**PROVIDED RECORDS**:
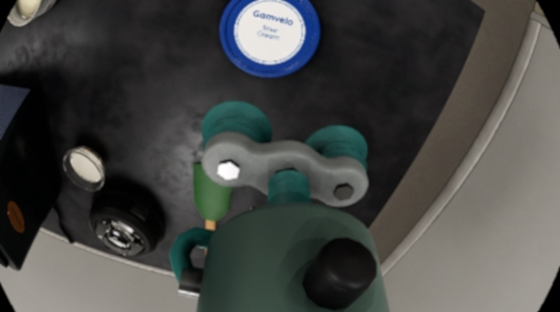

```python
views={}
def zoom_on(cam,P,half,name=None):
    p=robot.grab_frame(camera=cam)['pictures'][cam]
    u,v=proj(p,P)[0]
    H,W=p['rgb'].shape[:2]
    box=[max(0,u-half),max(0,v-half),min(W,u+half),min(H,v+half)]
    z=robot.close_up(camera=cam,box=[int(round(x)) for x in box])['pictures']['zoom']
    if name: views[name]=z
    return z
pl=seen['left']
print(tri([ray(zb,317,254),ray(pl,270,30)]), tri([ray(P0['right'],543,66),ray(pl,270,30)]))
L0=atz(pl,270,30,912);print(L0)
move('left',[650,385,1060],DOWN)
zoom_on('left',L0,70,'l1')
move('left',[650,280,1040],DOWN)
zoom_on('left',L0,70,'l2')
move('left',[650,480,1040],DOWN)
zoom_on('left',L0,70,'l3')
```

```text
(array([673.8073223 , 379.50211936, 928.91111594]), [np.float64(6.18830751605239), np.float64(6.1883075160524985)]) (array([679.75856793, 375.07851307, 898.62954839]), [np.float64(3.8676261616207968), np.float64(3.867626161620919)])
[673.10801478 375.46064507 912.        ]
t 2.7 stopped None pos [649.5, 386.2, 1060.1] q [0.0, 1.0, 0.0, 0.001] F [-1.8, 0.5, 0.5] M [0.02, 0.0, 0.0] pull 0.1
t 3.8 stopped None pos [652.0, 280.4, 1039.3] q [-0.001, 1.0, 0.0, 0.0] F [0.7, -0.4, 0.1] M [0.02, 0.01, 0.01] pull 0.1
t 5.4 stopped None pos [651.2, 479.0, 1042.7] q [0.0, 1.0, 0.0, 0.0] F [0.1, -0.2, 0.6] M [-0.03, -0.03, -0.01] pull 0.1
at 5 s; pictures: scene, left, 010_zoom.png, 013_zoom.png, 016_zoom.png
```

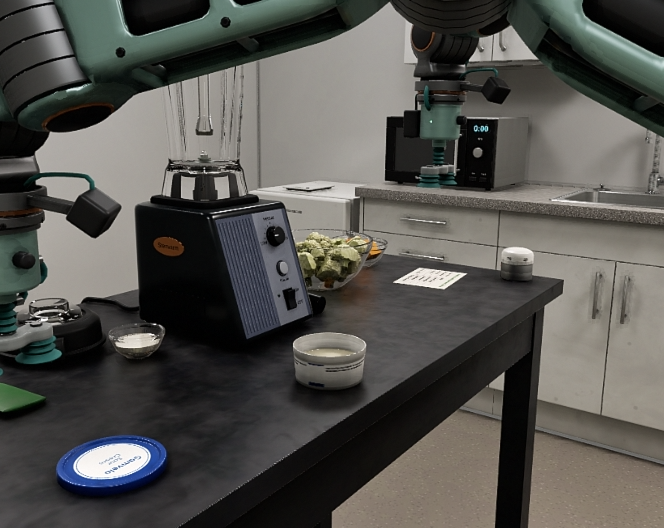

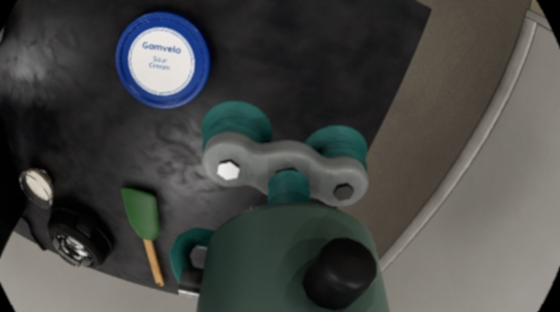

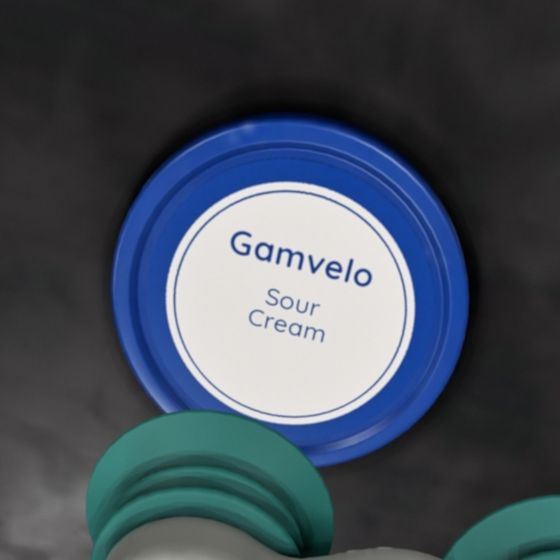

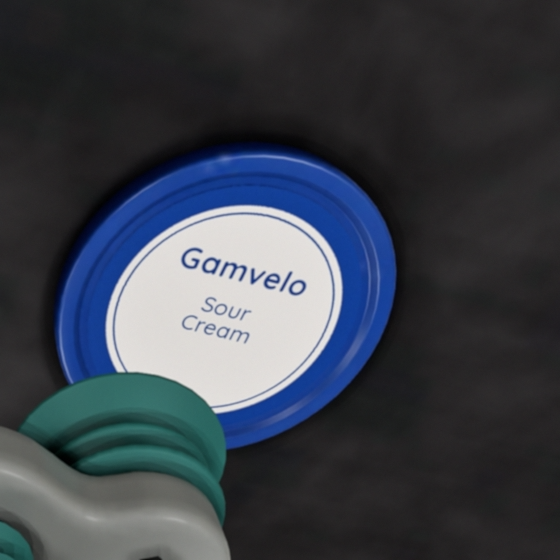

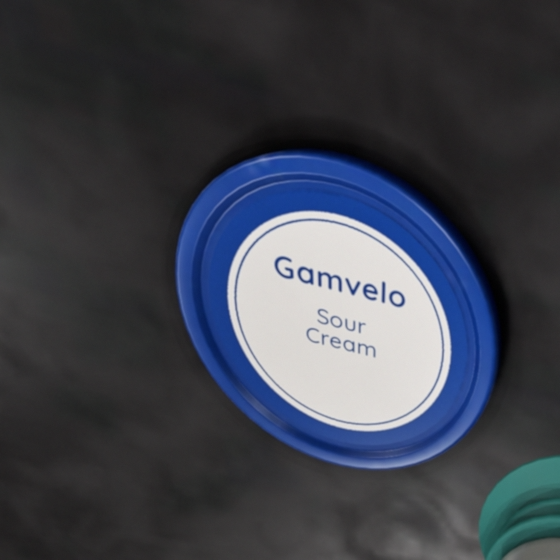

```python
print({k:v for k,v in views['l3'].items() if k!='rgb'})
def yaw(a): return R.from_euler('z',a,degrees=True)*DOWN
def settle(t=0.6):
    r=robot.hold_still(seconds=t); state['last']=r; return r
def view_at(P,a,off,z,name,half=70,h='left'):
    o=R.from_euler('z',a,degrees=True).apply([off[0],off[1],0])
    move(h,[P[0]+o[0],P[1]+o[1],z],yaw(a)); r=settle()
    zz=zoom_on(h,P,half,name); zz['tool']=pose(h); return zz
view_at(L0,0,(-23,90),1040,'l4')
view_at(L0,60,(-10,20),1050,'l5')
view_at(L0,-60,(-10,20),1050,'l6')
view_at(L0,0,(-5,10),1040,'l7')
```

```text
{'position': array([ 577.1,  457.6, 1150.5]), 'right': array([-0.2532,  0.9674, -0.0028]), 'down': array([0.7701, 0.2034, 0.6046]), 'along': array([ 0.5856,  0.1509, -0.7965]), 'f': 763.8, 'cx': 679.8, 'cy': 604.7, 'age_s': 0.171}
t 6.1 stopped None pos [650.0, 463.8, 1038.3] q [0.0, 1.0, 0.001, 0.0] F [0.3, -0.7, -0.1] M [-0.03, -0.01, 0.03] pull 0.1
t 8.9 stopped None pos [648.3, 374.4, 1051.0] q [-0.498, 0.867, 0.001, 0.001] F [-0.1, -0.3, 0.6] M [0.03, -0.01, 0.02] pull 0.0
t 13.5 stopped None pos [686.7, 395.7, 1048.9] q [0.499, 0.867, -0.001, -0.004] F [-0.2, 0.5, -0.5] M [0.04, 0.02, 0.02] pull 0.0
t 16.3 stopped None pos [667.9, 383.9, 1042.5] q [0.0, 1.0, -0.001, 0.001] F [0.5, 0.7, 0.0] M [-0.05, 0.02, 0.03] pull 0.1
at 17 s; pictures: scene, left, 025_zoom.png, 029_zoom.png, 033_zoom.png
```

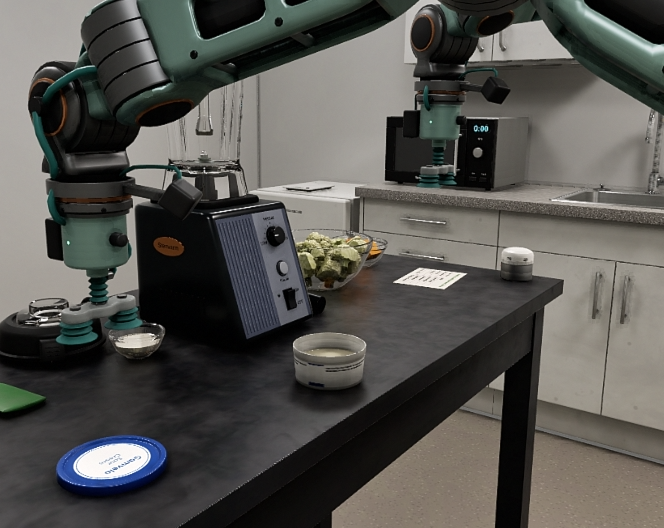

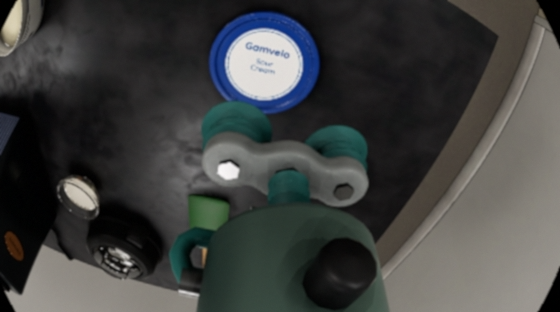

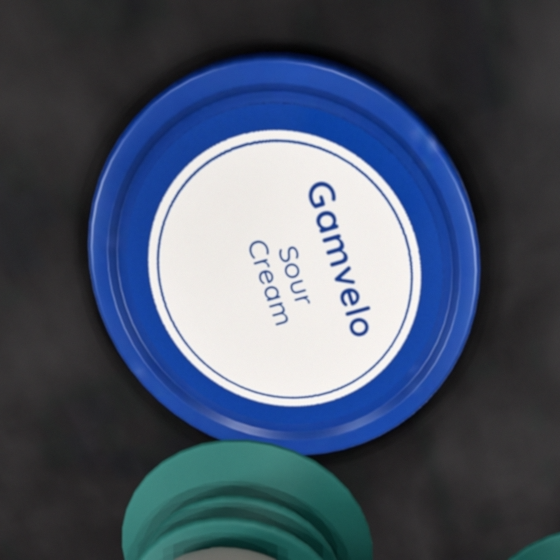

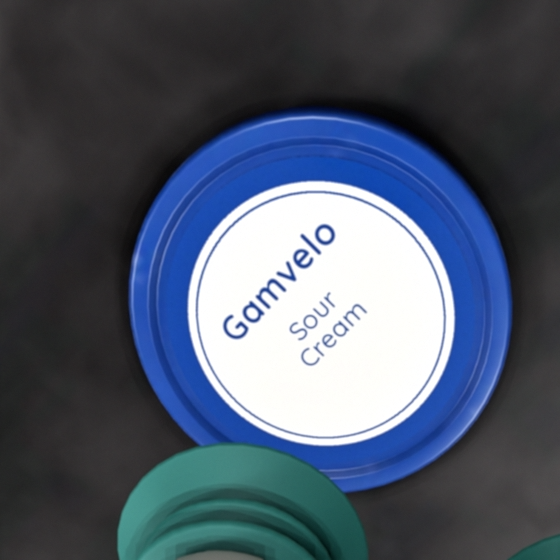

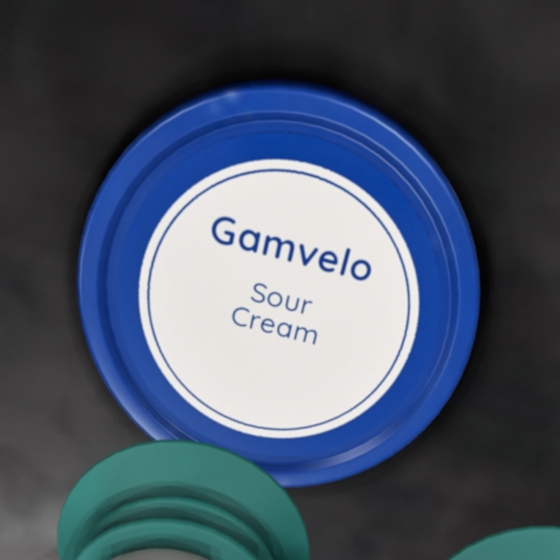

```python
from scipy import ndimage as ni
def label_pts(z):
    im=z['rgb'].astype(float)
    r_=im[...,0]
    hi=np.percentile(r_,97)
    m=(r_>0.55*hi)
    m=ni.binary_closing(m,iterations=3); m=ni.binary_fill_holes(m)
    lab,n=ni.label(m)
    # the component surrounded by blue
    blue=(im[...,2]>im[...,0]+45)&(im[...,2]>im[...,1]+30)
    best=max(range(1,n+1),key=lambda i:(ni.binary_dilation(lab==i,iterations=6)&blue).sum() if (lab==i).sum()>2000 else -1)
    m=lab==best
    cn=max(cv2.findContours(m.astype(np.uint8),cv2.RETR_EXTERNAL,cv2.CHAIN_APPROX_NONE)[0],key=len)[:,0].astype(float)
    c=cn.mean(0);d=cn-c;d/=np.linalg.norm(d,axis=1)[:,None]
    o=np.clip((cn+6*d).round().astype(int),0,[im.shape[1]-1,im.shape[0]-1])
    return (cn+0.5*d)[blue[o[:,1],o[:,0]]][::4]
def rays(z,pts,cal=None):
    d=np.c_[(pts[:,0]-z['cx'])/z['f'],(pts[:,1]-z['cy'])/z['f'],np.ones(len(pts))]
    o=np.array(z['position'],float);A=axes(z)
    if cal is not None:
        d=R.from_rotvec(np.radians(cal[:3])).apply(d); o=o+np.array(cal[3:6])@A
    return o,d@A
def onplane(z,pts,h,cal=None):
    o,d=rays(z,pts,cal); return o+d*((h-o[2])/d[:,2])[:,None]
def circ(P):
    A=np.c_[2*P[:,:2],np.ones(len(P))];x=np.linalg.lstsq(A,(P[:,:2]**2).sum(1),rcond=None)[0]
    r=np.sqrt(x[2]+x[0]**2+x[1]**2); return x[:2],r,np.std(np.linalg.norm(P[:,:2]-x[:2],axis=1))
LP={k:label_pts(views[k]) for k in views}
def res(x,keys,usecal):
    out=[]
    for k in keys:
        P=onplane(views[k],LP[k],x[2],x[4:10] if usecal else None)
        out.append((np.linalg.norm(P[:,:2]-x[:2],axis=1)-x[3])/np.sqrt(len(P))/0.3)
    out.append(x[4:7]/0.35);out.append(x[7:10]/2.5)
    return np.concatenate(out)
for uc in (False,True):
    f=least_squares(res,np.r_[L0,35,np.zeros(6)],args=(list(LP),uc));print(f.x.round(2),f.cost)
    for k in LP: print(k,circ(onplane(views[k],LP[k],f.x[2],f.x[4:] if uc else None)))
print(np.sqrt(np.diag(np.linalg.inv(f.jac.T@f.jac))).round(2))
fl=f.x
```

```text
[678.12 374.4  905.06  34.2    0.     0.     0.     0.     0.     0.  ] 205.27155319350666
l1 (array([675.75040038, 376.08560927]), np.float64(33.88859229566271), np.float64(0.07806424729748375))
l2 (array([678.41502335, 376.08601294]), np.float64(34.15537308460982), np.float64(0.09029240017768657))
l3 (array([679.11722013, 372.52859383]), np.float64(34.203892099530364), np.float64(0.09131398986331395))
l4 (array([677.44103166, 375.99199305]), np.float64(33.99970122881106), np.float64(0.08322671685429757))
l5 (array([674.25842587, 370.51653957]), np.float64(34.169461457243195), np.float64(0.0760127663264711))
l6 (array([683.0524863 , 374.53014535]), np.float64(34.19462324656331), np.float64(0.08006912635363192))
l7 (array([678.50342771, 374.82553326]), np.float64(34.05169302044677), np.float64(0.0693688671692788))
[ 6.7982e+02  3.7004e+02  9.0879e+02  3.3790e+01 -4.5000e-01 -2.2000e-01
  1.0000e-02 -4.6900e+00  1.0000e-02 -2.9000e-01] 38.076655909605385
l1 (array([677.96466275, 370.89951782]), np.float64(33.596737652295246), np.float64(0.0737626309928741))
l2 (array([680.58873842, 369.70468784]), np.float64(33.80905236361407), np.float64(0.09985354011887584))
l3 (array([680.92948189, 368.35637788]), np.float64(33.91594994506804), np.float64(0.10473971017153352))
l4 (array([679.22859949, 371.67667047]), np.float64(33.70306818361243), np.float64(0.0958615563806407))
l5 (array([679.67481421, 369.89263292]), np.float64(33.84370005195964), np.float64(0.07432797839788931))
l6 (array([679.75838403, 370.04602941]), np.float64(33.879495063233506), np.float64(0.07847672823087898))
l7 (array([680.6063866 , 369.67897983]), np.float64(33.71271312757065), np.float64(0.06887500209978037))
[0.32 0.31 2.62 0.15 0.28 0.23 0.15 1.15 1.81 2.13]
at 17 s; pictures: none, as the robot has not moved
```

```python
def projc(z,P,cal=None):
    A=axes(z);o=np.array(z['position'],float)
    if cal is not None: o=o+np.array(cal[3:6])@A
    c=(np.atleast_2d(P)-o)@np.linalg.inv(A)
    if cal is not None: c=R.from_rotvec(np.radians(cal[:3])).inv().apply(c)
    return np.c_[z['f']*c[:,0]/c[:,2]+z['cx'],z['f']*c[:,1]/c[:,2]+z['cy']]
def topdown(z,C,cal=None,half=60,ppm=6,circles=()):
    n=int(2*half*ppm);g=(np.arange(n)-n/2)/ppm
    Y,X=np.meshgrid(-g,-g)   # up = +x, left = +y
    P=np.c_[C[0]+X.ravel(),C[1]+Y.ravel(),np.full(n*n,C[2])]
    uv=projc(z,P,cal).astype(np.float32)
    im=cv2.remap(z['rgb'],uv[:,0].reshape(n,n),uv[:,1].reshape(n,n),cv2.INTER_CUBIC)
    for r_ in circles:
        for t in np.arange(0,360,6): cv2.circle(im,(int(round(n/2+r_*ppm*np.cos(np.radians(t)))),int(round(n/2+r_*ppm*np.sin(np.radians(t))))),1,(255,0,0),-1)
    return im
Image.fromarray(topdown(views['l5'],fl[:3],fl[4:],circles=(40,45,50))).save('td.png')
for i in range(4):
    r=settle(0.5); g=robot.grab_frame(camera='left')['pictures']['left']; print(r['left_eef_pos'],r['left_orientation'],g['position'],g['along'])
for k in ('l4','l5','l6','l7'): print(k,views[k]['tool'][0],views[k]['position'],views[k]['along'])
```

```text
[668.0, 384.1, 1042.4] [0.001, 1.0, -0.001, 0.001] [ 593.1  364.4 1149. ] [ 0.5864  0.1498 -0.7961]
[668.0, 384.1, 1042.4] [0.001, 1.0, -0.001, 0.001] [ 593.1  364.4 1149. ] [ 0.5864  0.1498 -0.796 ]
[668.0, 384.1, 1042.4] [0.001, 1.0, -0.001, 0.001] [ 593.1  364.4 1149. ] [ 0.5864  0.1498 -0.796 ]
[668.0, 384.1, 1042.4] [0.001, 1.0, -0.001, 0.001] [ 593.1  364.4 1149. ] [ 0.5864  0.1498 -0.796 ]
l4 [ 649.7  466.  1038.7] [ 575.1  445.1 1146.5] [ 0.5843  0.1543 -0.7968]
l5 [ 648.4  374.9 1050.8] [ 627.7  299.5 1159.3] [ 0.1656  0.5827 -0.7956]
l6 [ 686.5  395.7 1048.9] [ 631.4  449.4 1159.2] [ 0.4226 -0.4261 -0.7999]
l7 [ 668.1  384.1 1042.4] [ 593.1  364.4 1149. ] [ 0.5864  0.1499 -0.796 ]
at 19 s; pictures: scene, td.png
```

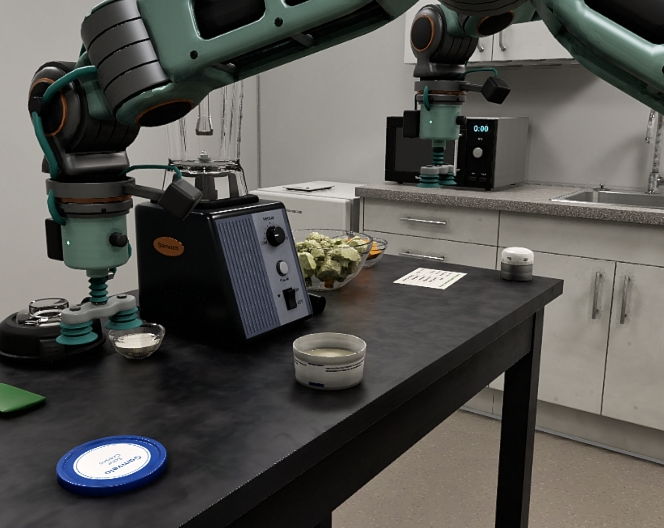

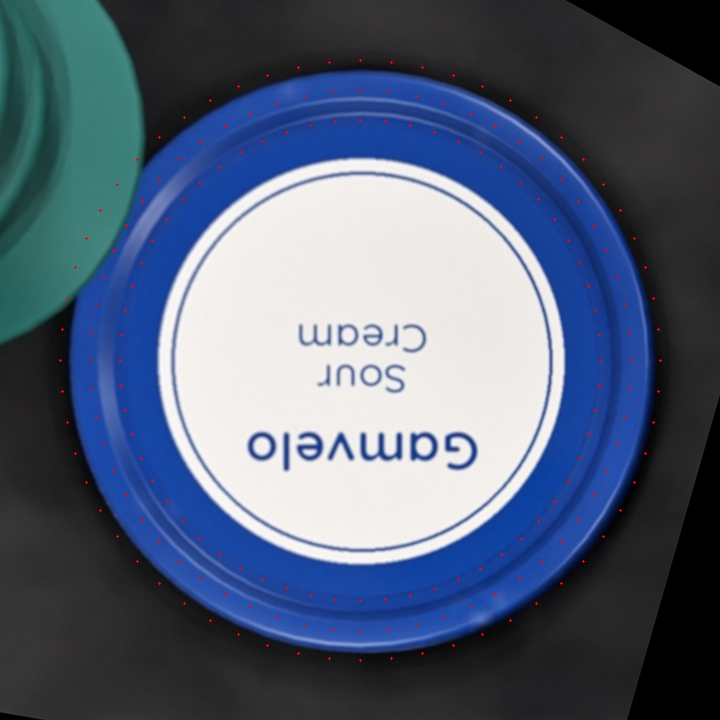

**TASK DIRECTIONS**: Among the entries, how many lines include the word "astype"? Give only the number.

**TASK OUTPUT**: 4